Я не оборачиваюсь, но слышу, как он выходит из комнаты. Небеса? С родными? «Грехи». Ненавижу его за эти слова. Но до того как я успеваю собрать волю в кулак, подняться на ноги и решить, захлопнуть ли за ним дверь или броситься следом и послать куда подальше, он возвращается. На этот раз не могу заставить себя даже пошевелиться, потому что Мир принёс череп. Мой череп.
– Чтобы лучше думалось, – говорит он вместо пожелания спокойной ночи, кладя кость на секретер передо мной.
И закрывает за собой дверь.
* * *
Сон не благословляет меня своим забвением. Комната слишком просторная, квартира слишком тихая, а время слишком вялое, чтобы позволить расслабиться. «Слишком похоже на смерть». И мой череп, покоящийся в тёмном углу секретера, таращится на меня своими безглазыми впадинами на отбелённой магией поверхности.
Знаю, что не могу отказать Миру, и истеричный смех вьётся среди моих мыслей. Я провела почти год в Сент-Дактальоне, ища других людей, знающих о магии так же, как знал Влад, и не нашла ни одного. У меня не было ничего: лишь дешёвая съёмная комнатка и работа, зарплаты от которой едва хватало её оплатить.
«Но у меня была моя жизнь».
Теперь же маленькое тайное общество Мира только и делает, что говорит о магии. И я им нужна!
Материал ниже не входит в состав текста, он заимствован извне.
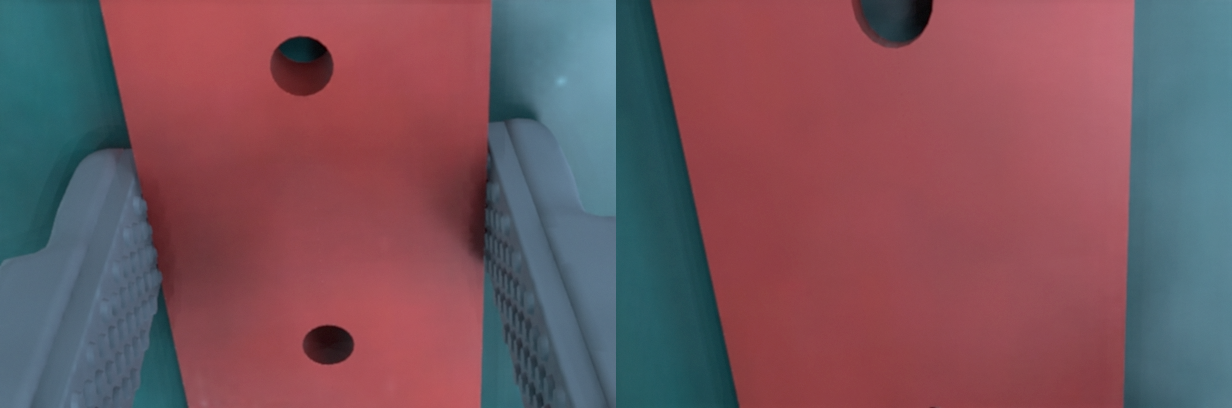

И всё же я как заключённая. У меня нет своей жизни, своего тела, своего выбора. Неужели и правда нужно умереть, чтобы стать нужной? Не слишком большая цена? Справедливо ли?
Отталкивая от себя эту мысль вместе с подушкой, я поднимаюсь с кровати и подхожу к секретеру. Присев на корточки напротив черепа, упираюсь подбородком в столешницу и провожу пальцем по кости. На ощупь кость такая же гладкая, как на вид – точно стекло. Но не такая пылающая, как мои воспоминания. О доме, о пожаре. И это странно, ведь череп не кажется мне связующим звеном с прошлым или с моей душой, или с магией. Он сюрреалистичный, как искусство. Может, магия и есть искусство? Слишком тёмное, слишком рискованное, слишком глубокомысленное и…
– Глубокомысленное. – Слово пробуждает что-то в разуме. «Глубоко». Может, у меня всё-таки ещё есть немного магии в запасе? Есть преимущество.
Моментально вдохновившись, кладу череп на пол и накрываю подушкой. Что выглядит как стекло, должно разбиваться как стекло. У меня учащается пульс, но это лишь придаёт уверенности. Уничтожив кости – все до единой, так чтобы даже пепла не осталось, – вот, как можно отправить меня обратно во мрак смерти навеки, однако разбив кости, нельзя.